Elas: 'O filme não acaba. A Maria não entra'. Até que minha mãe entrou. Elas falaram: 'Até que é uma cena simples, que ela comprava cosméticos'. Elas telefonaram para minha mãe: 'Maria, você já foi ver seu filme?'. Mamãe nunca viu o filme, porque ela morreu logo depois. 'Não, ainda não tive tempo de ver'. 'Maria, você fez um filme pornográfico!'. 'Eu fiz um filme pornográfico? Sergio, você não me avisou que o filme era pornográfico'. Falei que não era pornográfico, era erótico. Os meninos riam. E toda hora chamavam a minha mãe de pornoavó (risos). Foi a última imagem que ela deixou para os netos, que ela era uma pornoavó (risos).
Notícias da TV - No seu livro, você conta que, certa vez, uma viagem para a Europa terminou de um jeito inusitado. Você voltou com uma mala cheia de coisas para vender. Vendeu roupa até para a Hebe Camargo, é isso?
Sergio Mamberti - Isso. Eu trazia coisas de Londres. Tapeçarias do Oriente e tudo. A Hebe era uma grande amiga. Nós tínhamos feito uma novela. Eu chegava lá [na casa dela], abria minha sacola de sacoleiro (risos). A Hebe: 'Ai, que lindo isso'. A Hebe era uma boa compradora. Então, ir na casa dela era uma delícia, porque eu saía de lá com a mala bem levinha (risos).

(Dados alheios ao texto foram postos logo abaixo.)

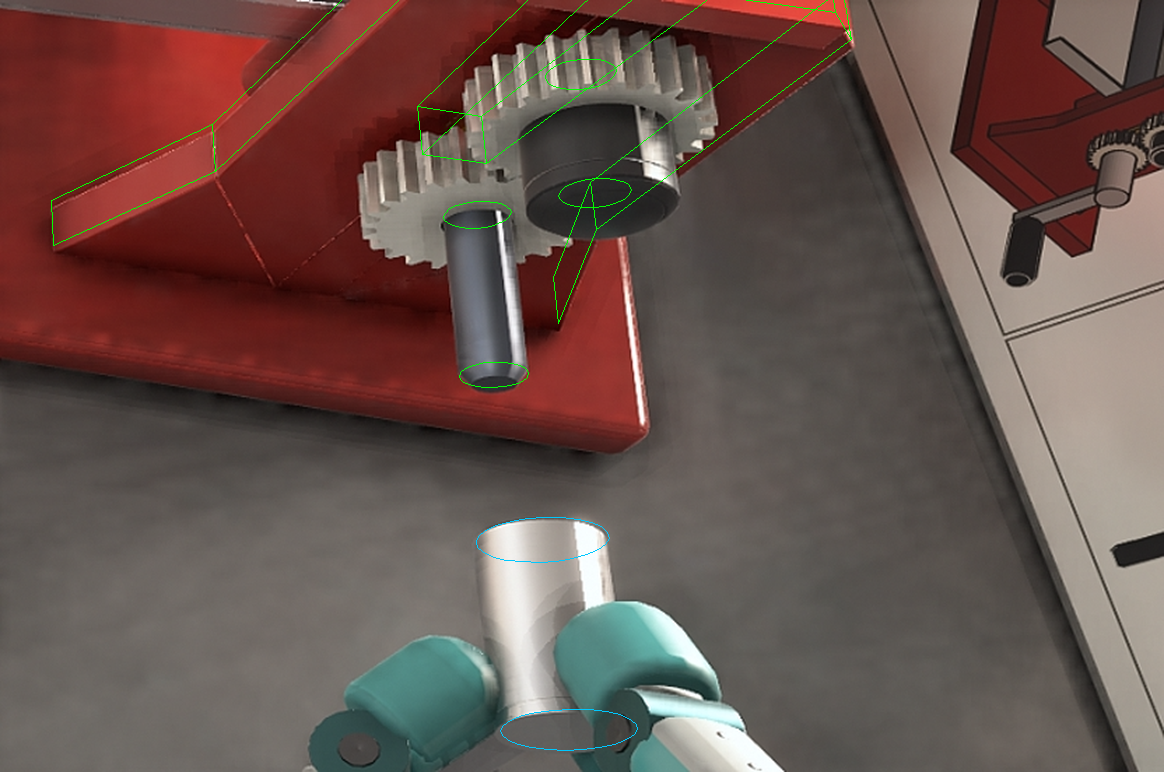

A Hebe era uma pessoa muito bacana. Ela era muito amiga da Lolita Rodrigues, da Nair Bello [1931-2007] e da Laura Cardoso. Juntava essas pessoas... Nossa, o que você dava de risada. Você não acredita (risos). Eram muito bacanas. Muito loucas (risos).
raphael dias/tv globo
O ator com Igor Rickli e Jayme Monjardim em Flor do Caribe (2013)
Notícias da TV - Sergio, e a história que você contou no livro de que quase foi uma das vítimas do Bateau Mouche?
Sergio Mamberti - A Yara Amaral era minha amiga de falar todo dia. Uma amiga dela, que era dona de uma fábrica de cosméticos, falou: 'Vou dar uma viagem para você no Bateau Mouche'. A Yara falou: 'Não sei. Tenho um certo medo do Bateau Mouche. Esse negócio de entrar no mar. Eu fico assustada'. Falei: 'Vai ser uma delícia'. Mal sabia ela que eles tinham reformado a barca e deixaram a quilha muito curta. Então, com o número de pessoas que estava lá dentro, ela virou. Muita gente morreu afogada ali.
De manhã, ela falou: 'Consegui dois lugares para você e para o seu amigo, que está hospedado na sua casa'. Falei: 'Ed, vamos? Vamos para o Bateau Mouche'. Ele falou: 'Não, Sergio. A gente já combinou com outros atores que a gente ia passar [o Réveillon] na areia. Não vou ficar numa viagem careta com turista e com não sei mais quem. Sei lá o que esses turistas vão aprontar. Se estiver chato, não posso nem sair porque estou no meio do mar'.
Falei: 'Yara, o meu amigo não quer ir' (risos). Ela falou: 'Tudo bem, Serginho. Vou com a minha mãe e amanhã você vai almoçar na minha casa. Já preparei um almoço muito bacana para nós'. Quando foi de madrugada soubemos do naufrágio. Quem me telefonou foi o Paulo Betti: 'Sergio, você não sabe o que aconteceu. O barco que a Yara estava virou. Morreu Yara, a mãe dela... Morreu um monte de gente'. Falei: 'Nossa, Senhora. O Ed me salvou. Foi um anjo'.